A friend of mine, who is a Newfoundlander, told me about the antics of Andy Wells, who went on to become mayor of Saint John's, if memory serves. He was in the House of Assembly in Newfoundland. He'd get kicked out regularly, and he would be dragged from the chamber, yelling as loud as he could, “The people will not be silenced”, and that became his stock-in-trade. I can think of other members who have done the same thing.
I would simply submit that the powers to challenge and sanction members during question period don't require changes to the Standing Orders. They're already there. The blunderbuss approach of kicking someone out exists. It isn't used, because there is a scalpel available, and that has been used by successive Speakers.

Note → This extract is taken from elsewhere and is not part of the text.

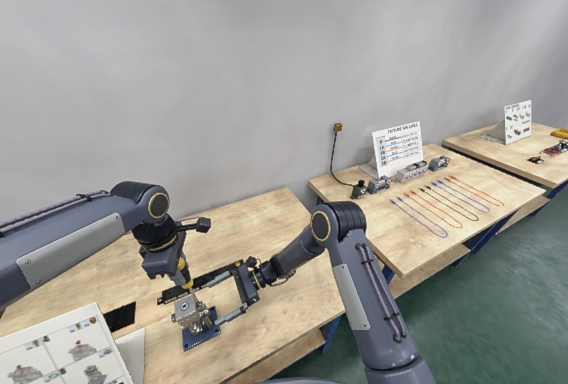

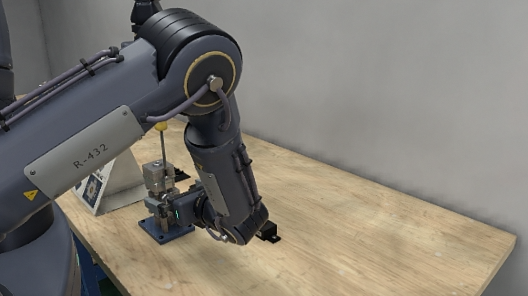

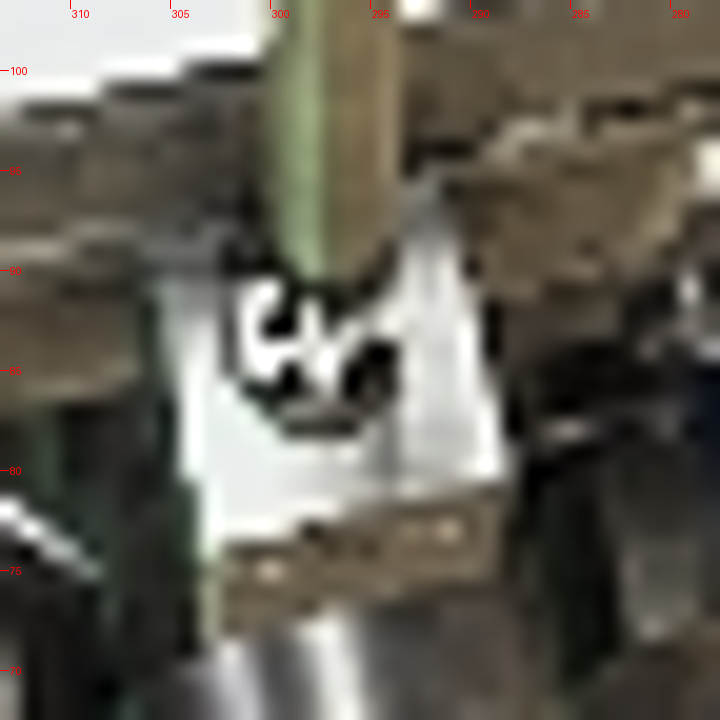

They've been able to cut ever more finely with it and maintain discipline.
I have to say something else in this vein, Mr. Chair. I used to be in the media. I used to write articles for Western Report. I would file from Ottawa for Western Report, which was published out of Alberta. I also wrote for the National Post, but that was different. They were editorial pieces.
For Western Report, I had to write articles. There was a deadline. You had to produce x number of words every week. They had a certain amount of column inches, as they called them, to fill, whether you had a story or not. That's weekly, let alone daily, and the deadlines associated with print are not nearly as brutal as those associated with electronic media where you have exactly x number of minutes or seconds to fill, and if you have more to say and write about than the time will allow, that's too bad. If you have less, that's even worse.
Truly it's a Procrustean bed, and faced with this problem.... I'm an editorialist, and I must produce an intelligent and thoughtful opinion that is between 800 and 900 words long every three days, twice a week, once a week, or whatever it is. I'm not sure what it is. It depends on the publication, I guess, but that's me. If I were Chantal Hébert, Andrew Coyne, or any of the other columnists out there, this is what I'd have to do. It is hard to come up with something every time, so what reporters do....
I'll come to this. This is relevant, Mr. Chair. I just have to give the background information.
Reporters produce stories that are called evergreens. An evergreen story is not linked to any particular time, but it could be dropped in when you don't have anything to fill in the space. Christmas holidays are a problem and that is when evergreen stories help out.
In the summer there is what we call the silly season. The silly season is when we're out of serious stories because people who generate serious news are on holidays. That's the time of year when the reliable story for the local reporter is about how the bylaw officers have shut down some lemonade stand run by kids trying to raise money to help out third world hunger or something like that. You just know, a line of stories like I'll go out and find, or you can pre-write stories. It's just like Steve Martin in the movie L.A. Story where he's a weatherman who pre-writes his news forecasts because the weather is the same every day in Los Angeles.